Polls are essentially rolling, weekly predictions.

Based on the shaky foundation of pre-season predictions, each team is assigned a position in the pecking order and that position changes in small increments with each win or loss.

As a result it is difficult to overcome an inaccurate initial ranking. Last year Alabama was overrated but took half the season to fall out of the polls.

Wisconsin was underrated and took virtually the entire season to climb into the polls.

Alabama was never as good as its ranking and Wisconsin was always better than its ranking, but the polls aren't a good mechanism for reflecting that reality.

The crux of the matter is that experts are infatuated with the idea that winning has meaning beyond the result or outcome of an individual contest.

They adore the binary-ness of it, and individual results can be aggregated into a won/lost record and used as a measuring stick for teams, coaches and players.

It's a convenient model, but not a logical one.

College basketball teams perform erratically. Some days they play "over their heads" and upset better teams, while on other days they under-perform and lose games they shouldn't.

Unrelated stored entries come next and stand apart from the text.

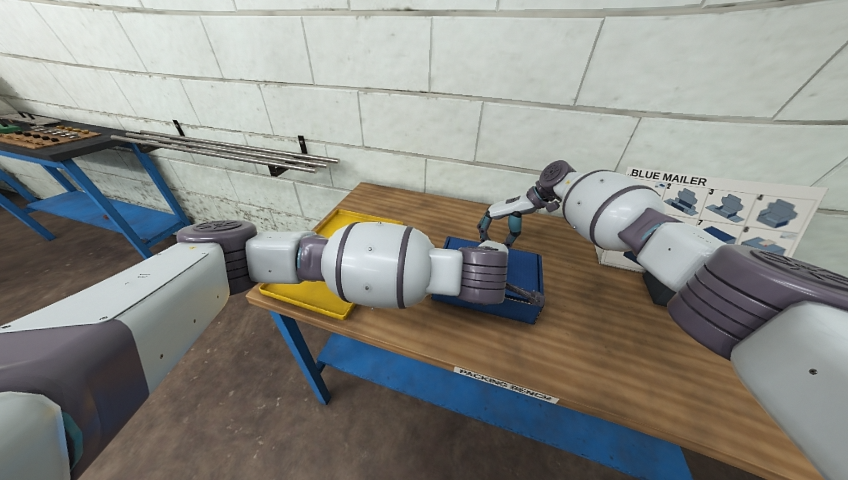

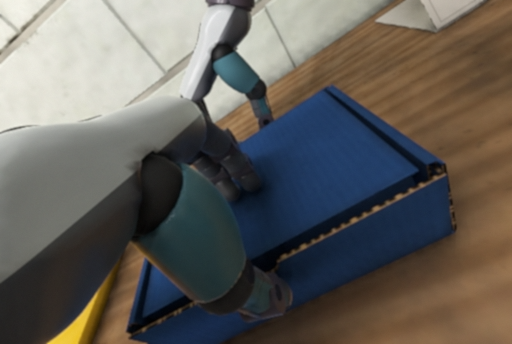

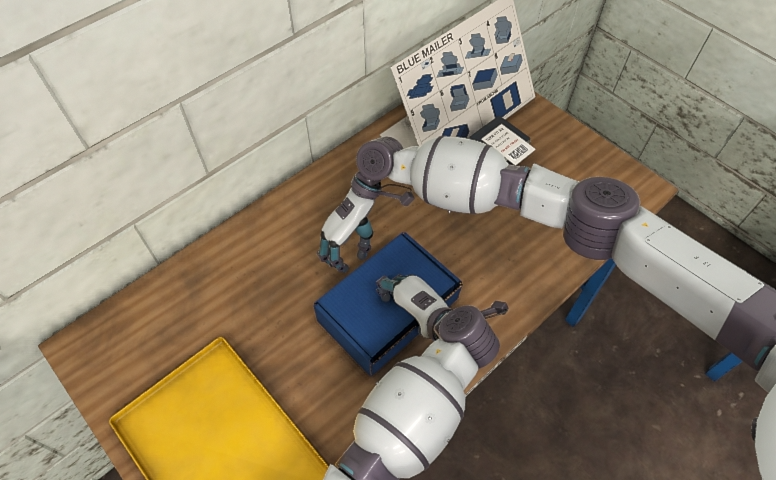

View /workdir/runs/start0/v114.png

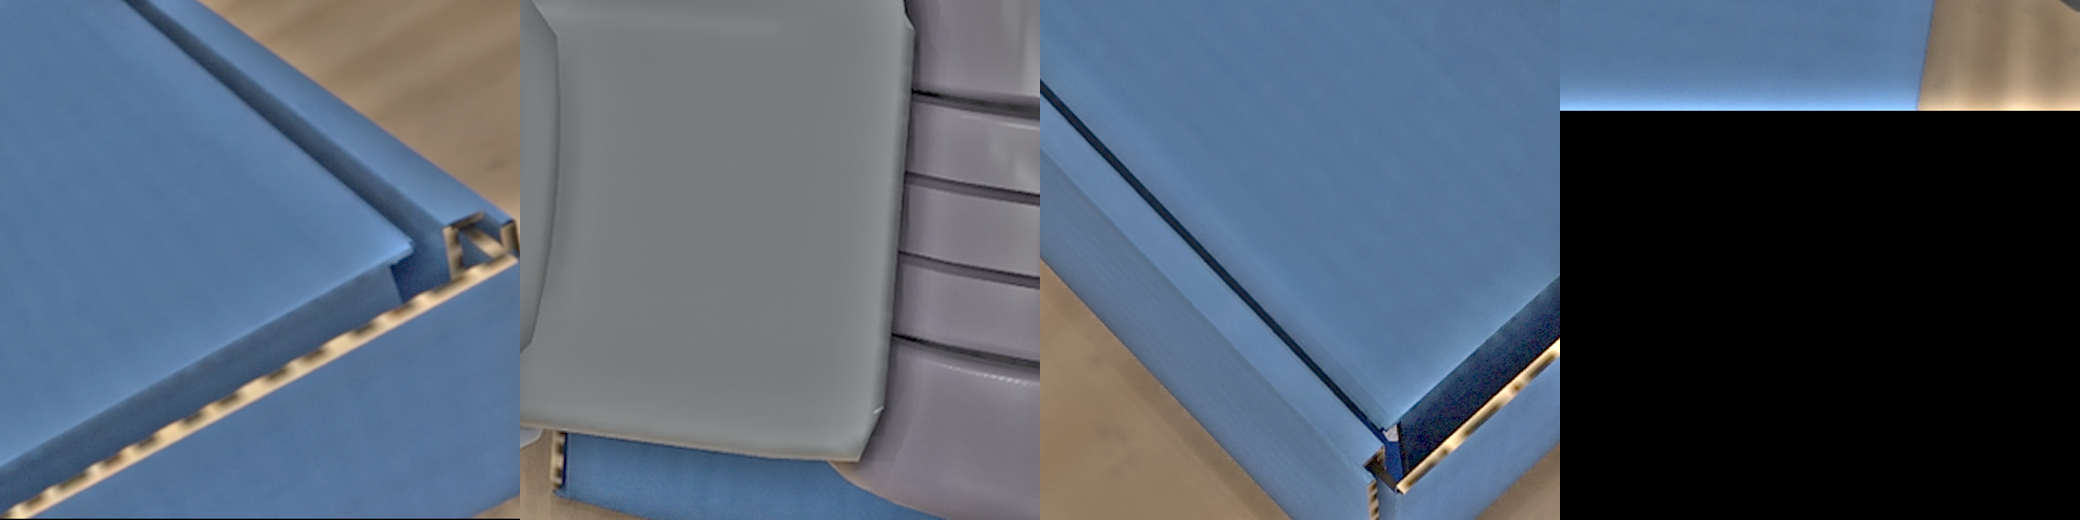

We also know that when teams meet twice in the same season, as is typical in conference play, the home team prevails more often than not.

Jeff Sagarin, who invented the Sagarin Ratings (www.sagarin.com), calculates home court advantage as having been worth a whopping 4.11 points per game during the 2002-2003 season.

So, obviously, individual games are influenced by factors other than the innate and inherent abilities of the two teams.

The following is my list of factors that influence individual outcomes, in descending order of significance:

1. The innate and inherent ability of team "A". 2. The innate and inherent ability of the opposition, team "B". 3. Location of the game: home, away or neutral court. 4. The emotional state of each team (being "up" or "down"). 5. The availability of each team's full complement of players (some may be injured or ineligible). 6. The quality of the coaching (including strategy, preparation, motivation and game management). 7. Officiating, i.e. good calls and bad calls. 8. The bounce of the ball (or pure luck).

Individual wins are like "The Perfect Storm" -- a convergence of immeasurable factors that create an outcome the winner may not be able to duplicate under any other circumstances.

When we aggregate these individual outcomes into a record, our intent is to even-out the breaks, the officiating, and the effects of game locations.

Records should reward good teams for consistently superior coaching, for keeping players healthy and eligible and for frequently reaching a high emotional pitch.

But comparing records is tricky business.

The most comparable records are those of intra-conference play, because teams in a conference normally play round-robin, home-and-home schedules that are fair to all teams in the conference.

Inside a conference, a team with a 13-3 record is logically better than a team with a 9-7 record.

However, it is illogical to say that a team with a 13-3 record in one conference is necessarily better than a team with a 12-4 record in another conference, solely on the basis of conference records.

Yet, we combine conference records with non-conference records--against disparate, and usually weaker, opponents -- and want to believe that a better record means a better team.

A record certainly tells us a lot about a team's character and its ability to "close the deal."

But a record doesn't tell us whether one team is better than all teams with less impressive records.

At a minimum, a record must be coupled with an assessment of schedule strength to arrive at a measure of any team's intrinsic quality.

The trick in measuring strength of schedule is in knowing which opponents are good and which are not.

Voters in the polls merely use their intuition to factor strength of schedule into their rankings.

Many rating services, on the other hand, use the records of teams played to determine strength of schedule.

They basically answer a question (how difficult is this schedule?), with another question (how difficult are the schedules of the teams on the first team's schedule?).

All of which brings us full circle to the original question -- how innately, intrinsically, inherently good is any team, and if wins and records don't reliably answer that question, what does?

I'll take a shot at that answer in the next column.

Don't get me wrong, polls and predictions are fun, but I wouldn't bet the Ferrari on their accuracy.